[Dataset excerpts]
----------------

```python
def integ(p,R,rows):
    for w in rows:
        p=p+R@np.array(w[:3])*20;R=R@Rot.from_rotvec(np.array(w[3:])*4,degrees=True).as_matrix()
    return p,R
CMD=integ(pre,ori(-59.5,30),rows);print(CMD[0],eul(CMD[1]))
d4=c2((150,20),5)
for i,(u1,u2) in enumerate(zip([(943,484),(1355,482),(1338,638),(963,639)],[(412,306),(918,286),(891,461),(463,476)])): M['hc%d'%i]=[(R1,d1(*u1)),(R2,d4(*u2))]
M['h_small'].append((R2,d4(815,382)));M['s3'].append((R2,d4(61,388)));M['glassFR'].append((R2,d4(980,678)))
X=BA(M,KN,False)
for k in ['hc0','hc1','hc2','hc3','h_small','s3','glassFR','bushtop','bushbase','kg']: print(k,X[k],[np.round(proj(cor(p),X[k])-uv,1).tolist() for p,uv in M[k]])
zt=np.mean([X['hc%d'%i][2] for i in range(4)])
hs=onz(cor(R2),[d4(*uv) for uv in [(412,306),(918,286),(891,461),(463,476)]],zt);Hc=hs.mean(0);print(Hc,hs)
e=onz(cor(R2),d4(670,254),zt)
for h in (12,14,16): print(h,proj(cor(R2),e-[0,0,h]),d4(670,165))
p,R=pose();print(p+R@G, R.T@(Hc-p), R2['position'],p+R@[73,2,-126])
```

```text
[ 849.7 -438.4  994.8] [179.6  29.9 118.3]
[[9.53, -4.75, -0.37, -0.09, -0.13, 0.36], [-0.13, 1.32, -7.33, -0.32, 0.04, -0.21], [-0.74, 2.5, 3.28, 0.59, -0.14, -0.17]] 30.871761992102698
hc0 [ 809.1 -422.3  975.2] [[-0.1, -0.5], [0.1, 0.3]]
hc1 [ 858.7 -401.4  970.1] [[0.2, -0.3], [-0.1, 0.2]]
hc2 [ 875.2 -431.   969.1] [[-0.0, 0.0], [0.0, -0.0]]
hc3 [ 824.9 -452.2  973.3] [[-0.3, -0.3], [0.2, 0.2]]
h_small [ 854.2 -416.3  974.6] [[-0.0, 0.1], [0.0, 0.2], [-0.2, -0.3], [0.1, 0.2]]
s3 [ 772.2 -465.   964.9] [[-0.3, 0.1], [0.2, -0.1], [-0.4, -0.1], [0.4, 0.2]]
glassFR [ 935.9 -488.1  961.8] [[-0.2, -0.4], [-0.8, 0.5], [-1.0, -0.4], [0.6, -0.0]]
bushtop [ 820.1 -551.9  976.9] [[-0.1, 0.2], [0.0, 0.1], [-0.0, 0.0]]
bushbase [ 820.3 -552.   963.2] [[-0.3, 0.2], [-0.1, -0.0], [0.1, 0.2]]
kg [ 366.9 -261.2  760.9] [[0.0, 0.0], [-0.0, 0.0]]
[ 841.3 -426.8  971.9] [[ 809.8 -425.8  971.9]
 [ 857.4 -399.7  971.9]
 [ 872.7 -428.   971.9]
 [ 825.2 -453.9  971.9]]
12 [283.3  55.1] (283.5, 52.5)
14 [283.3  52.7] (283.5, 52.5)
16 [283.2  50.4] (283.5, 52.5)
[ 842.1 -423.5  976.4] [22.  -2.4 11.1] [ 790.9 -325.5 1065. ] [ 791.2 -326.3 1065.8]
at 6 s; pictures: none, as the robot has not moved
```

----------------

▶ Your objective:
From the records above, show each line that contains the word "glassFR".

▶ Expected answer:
M['h_small'].append((R2,d4(815,382)));M['s3'].append((R2,d4(61,388)));M['glassFR'].append((R2,d4(980,678)))
for k in ['hc0','hc1','hc2','hc3','h_small','s3','glassFR','bushtop','bushbase','kg']: print(k,X[k],[np.round(proj(cor(p),X[k])-uv,1).tolist() for p,uv in M[k]])
glassFR [ 935.9 -488.1  961.8] [[-0.2, -0.4], [-0.8, 0.5], [-1.0, -0.4], [0.6, -0.0]]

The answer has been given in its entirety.